Forschung

•   Instruction-based Learning

Volitional control of action allows for the flexible selection of the one behavior that appears most appropriate in the current situation. To behave “appropriately” poses several challenges to an organism, depending on its learning history. If the goal is known (e.g. to have a coffee), but the means to achieve this goal in the current situation are unknown, it is crucial to figure out what the “correct” action is and to avoid errors. This can be sovlved via trial-and-error learning which relies on evaluating retrospectively whether an action performed under certain stimulus conditions yielded desirable outcomes. By contrast, exploiting our highly developed communication skills humans can use explicit instructions as an acquisition shortcut specifying prospectively how to yield intended outcomes under the appropriate stimulus conditions (e.g., by consulting the operating instructions of the coffee maker or by observing someone else demonstrating the operation of the machine). The central aim of this project is to advance our surprisingly limited knowledge of the neurocognitive mechanism underlying the instruction-based acquisition of novel goal-directed behaviors. This research is supported by a DFG-grant of Hannes Ruge and Uta Wolfensteller (SFB940 project A2).

• Action Control

The question how (and why) people act in a goal-oriented manner is one of the core questions in psychology. We explore this question focusing on fundamental associational learning mechanisms as well as competition resolution mechanisms.

Learning Mechanisms

A fundamental prerequisite of goal-oriented behavior is to correctly recognize associations between events, for instance, between a certain action (pressing a green button) in a certain context (the coffee maker in the cafeteria) and a certain subsequent event (coffee). What is remarkable is that people are extremely fast in learning such associations between events. By means of functional magnetic resonance imaging (fMRI), one main goal of the project is to elucidate the brain mechanisms that underlie the rapid learning of such associations and are hence fundamental to goal-directed behaviour. What is special about learning the type of associations that ultimately enable goal-oriented behaviour, compared to learning associations allowing stimulus-driven behaviour, or event anticipation lacking implications for one’s own behaviour? Different variations of the experimental paradigm will provide insight not only regarding whether (i.e., under which circumstances) and how rapid learning is implemented in the brain, but also whether and how learnt associations are translated into assumptions and expectations in the context of goal-directed behavior. This research is supported by a DFG-grant of Hannes Ruge and Uta Wolfensteller (RU 1539/2-1 and SFB940 project A2).

Competition Resolution

Another crucial aspect of volitional control pertains to the fact, that in virtually any situation we can choose among a bunch of different actions, each of which has successfully served to yield different goals in the past (just imagine the numerous goals you could pursue by different uses of a kitchen knife). There is rarely one single correct action in a given situation and the goal to simply “take the correct action” is obviously underspecified unless a specific goal is determined. Thus, in this case, volitional control means selecting the action that has previously served to achieve specifically the currently pursued goal. Importantly, action selection is typically not only challenged due to competing goals or competing action-goal associations, but also due to directly stimulus-induced action tendencies that may override any goal-directed choices. It is therefore crucial to examine goal-directed action control in direct contrast to stimulus-bound control and to consider possible variables that may shift the balance between these competing influences on choice behavior. This research is supported by a DFG-grant of Hannes Ruge and Uta Wolfensteller (SFB940 project A2).

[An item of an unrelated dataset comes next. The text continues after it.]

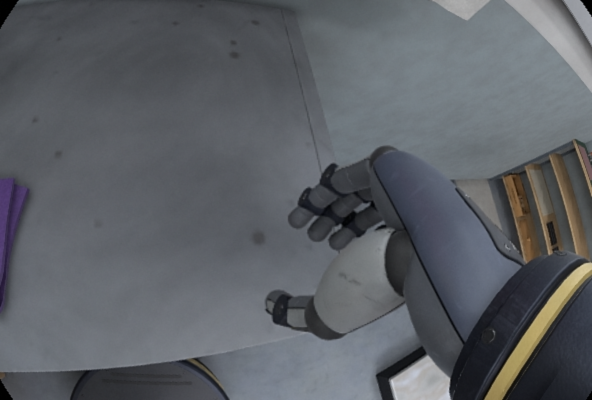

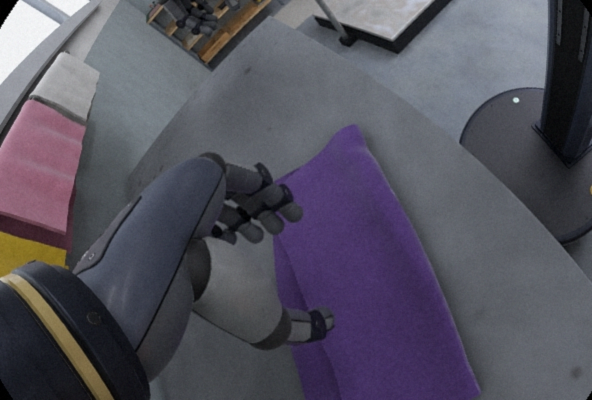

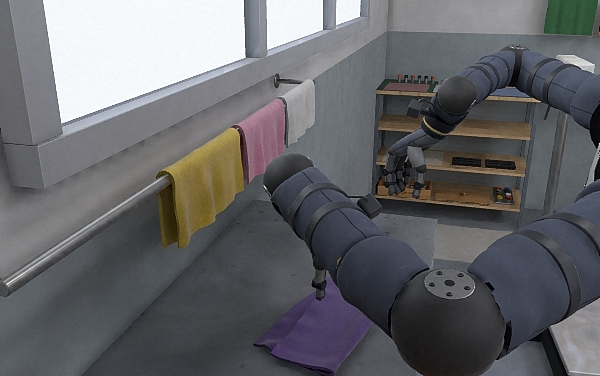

•   Preparatory control in task switching

Human behavior is flexible in that it is organized according to the anticipated future consequences of action (i.e., goals) rather than merely reacting upon current sensory inputs (see project ‘action control’). Another variety of behavioral flexibility is that goals can be adjusted and switched momentarily. This ability has been extensively examined within the task switching paradigm. Using fMRI and EEG methodologies, we have been interested in characterizing the multi-facetted nature of preparatory processes in anticipation of implementing a changed task goal.

• Fmri Design & Analysis

FMRI-based mental chronometry

Mental processes naturally evolve across time both serially and in parallel. An important endeavor tightly linked to the classical notion of mental chronometry therefore is to determine the flow of information processing that transforms sensory inputs into high-order mental representations and overt behavior. Due to the slow evolution of event-related hemodynamic responses fMRI-based mental chronometry has been notoriously difficult. This project attempts to recover temporal process information by extracting BOLD response timing parameters associated with the experimentally controlled temporal structure of successive events. Currently, this approach is used to evaluate the impact of random vs. blocked foreperiods in forced-choice and task switching paradigms. Furthermore we explore the challenges and potential benefits of sub-second whole brain acquisition of functional MRI data for fMRI-based mental chronometry.

Utilization and development of advanced analysis methods.

• Large-scale pattern classification.
• Global functional network analysis.
• EEG-informed FMRI-based mental chronometry using simultanenous EEG-FMRI acquistion. 

This research is supported by a DFG-grant of Hannes Ruge and Michael Marxen (SFB940 project Z2).